I have grown up on a staple of Bollywood (Hindi) movies, where sisters, brothers, parents, children were all ready to sacrifice themselves for the good of their [insert appropriate] family members. ‘Self-abnegation’ and ‘renunciation for the good of humanity’ and so forth are concepts that my parents, followers of Hindu philosophy and spiritual beliefs, drilled into me through endless mythological stories and parables and fables. So I should be comfortable with this situation where the younger brother saves the elder sister’s life, right?
And yet, I can come to no easy terms with the ideas that:
- This child, the youngest son, was not borne out of love, but merely as a tool to be utilized, even if the cause was noble.
- The bone-marrow was drawn from the child (a painful procedure per se) when he was just one-year old, much below an age where he was capable of giving consent. The boy was simply not in a position to agree or disagree to the procedure, a fact that is unaltered by the parents being empowered by law to provide proxy consent on his behalf. So, even though the son may have happily donated all his organs or even his life for his sister (à la my Hindi films), what if he refused, what if he could refuse? We will never know, will we?
Those who know me well know that I am not, I repeat, not, anti-abortion (those of you who are aware of the US scenario will appreciate the full force of that statement). I don’t consider a ball of cells (morula, gastrula, blastula) to be a living individual. I do draw a line at the fully-formed fetus, with neurological and cardiac activity, but to me, pre-partum, the mother’s health, well-being and wishes are paramount. But this is not one of those situations.
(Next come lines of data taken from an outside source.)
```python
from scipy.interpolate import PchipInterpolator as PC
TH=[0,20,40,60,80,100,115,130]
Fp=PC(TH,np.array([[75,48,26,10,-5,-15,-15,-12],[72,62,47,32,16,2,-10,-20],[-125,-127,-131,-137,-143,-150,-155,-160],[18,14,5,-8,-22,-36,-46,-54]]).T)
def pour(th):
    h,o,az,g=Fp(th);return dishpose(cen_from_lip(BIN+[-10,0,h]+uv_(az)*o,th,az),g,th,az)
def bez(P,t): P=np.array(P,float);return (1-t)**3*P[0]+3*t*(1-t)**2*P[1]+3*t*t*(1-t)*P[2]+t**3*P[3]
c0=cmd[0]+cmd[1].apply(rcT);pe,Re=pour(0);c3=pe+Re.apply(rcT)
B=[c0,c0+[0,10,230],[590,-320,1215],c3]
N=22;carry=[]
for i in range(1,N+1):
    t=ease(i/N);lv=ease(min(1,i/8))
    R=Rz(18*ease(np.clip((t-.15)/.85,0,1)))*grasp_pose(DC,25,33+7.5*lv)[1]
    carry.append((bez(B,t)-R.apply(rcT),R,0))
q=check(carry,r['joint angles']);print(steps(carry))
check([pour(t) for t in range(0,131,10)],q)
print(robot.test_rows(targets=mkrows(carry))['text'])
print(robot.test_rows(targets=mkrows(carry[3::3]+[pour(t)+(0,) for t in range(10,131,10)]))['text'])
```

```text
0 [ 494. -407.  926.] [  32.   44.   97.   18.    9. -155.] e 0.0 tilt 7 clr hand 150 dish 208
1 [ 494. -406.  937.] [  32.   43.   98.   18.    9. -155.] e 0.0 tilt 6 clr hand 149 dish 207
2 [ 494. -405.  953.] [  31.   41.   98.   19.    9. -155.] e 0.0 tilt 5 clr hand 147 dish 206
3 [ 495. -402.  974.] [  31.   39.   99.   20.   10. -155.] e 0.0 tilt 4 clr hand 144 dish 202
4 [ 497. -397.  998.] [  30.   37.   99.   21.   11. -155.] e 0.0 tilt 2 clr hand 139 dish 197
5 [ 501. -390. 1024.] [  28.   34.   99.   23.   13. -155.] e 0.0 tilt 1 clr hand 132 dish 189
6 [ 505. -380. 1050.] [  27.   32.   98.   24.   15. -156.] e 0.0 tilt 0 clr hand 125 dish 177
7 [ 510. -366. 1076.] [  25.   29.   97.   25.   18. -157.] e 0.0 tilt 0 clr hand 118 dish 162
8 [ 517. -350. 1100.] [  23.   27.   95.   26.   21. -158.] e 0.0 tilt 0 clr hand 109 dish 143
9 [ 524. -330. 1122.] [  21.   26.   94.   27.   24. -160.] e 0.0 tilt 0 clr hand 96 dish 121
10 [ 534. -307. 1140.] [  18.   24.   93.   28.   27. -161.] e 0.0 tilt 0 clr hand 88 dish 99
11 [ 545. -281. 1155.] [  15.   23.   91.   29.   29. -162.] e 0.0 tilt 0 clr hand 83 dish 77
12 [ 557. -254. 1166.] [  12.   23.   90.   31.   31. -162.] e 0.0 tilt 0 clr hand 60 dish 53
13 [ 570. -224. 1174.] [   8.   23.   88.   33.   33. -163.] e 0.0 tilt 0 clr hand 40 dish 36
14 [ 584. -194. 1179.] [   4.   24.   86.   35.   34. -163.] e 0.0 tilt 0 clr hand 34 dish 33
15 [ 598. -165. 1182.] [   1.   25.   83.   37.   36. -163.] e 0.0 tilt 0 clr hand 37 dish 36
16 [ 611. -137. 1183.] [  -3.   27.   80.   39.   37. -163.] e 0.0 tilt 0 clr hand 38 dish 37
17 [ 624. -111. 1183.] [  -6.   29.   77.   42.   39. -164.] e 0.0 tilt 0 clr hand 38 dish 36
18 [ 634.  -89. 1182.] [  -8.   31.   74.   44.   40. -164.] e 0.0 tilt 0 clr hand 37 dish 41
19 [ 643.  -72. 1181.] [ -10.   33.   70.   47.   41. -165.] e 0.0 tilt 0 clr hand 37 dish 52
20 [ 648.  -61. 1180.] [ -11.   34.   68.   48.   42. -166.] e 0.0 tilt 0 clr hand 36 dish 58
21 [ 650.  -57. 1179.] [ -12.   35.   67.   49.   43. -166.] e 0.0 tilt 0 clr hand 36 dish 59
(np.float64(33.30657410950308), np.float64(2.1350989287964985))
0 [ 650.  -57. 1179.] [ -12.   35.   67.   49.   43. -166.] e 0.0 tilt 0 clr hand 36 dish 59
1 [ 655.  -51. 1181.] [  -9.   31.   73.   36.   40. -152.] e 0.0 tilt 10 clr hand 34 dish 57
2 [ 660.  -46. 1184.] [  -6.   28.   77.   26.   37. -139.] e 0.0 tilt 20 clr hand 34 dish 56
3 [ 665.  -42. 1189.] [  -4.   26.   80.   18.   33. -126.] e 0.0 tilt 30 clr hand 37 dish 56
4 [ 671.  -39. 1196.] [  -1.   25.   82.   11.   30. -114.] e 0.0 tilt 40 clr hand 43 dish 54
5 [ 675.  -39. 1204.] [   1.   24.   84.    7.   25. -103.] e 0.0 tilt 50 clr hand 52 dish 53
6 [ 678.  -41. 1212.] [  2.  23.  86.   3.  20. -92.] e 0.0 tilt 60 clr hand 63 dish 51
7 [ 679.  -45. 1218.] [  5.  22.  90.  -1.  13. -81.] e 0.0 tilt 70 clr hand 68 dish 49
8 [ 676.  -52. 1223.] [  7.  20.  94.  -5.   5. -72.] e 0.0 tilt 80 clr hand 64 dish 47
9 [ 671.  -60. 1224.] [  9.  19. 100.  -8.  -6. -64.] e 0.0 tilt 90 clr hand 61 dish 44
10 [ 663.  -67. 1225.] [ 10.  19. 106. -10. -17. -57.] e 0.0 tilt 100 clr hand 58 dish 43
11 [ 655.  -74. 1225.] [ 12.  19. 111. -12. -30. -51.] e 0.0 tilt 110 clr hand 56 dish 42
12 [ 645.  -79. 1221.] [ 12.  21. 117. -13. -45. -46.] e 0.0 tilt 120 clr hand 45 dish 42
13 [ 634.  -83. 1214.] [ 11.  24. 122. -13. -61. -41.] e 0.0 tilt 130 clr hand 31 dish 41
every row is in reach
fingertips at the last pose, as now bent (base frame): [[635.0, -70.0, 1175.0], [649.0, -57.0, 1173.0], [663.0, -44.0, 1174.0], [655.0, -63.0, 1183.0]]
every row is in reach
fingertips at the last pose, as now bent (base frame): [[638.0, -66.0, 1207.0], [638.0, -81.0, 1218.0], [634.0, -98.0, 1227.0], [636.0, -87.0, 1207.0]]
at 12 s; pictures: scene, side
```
Here is a child who was created with the specific purpose of saving his sister’s life (hence the somewhat awful news-media moniker, ‘saviour sibling’). The fact that he had no say in being used thusly gives me a pause. How ethical was it to do that? Does the successful end (remission of his sister’s disease) justify the means? Will his life be just like anyone else’s? Will his parents love and cherish him like his elder siblings? Will his parents and sister be eternally grateful to him, thereby spoiling him silly and making a brat out of him? I don’t have any answer to these questions. Perhaps only time can tell.
How did you react to this news? Did any of you face the same ethical dilemma as I did? Or, am I just over-reacting or confused? Please let me know in the comments.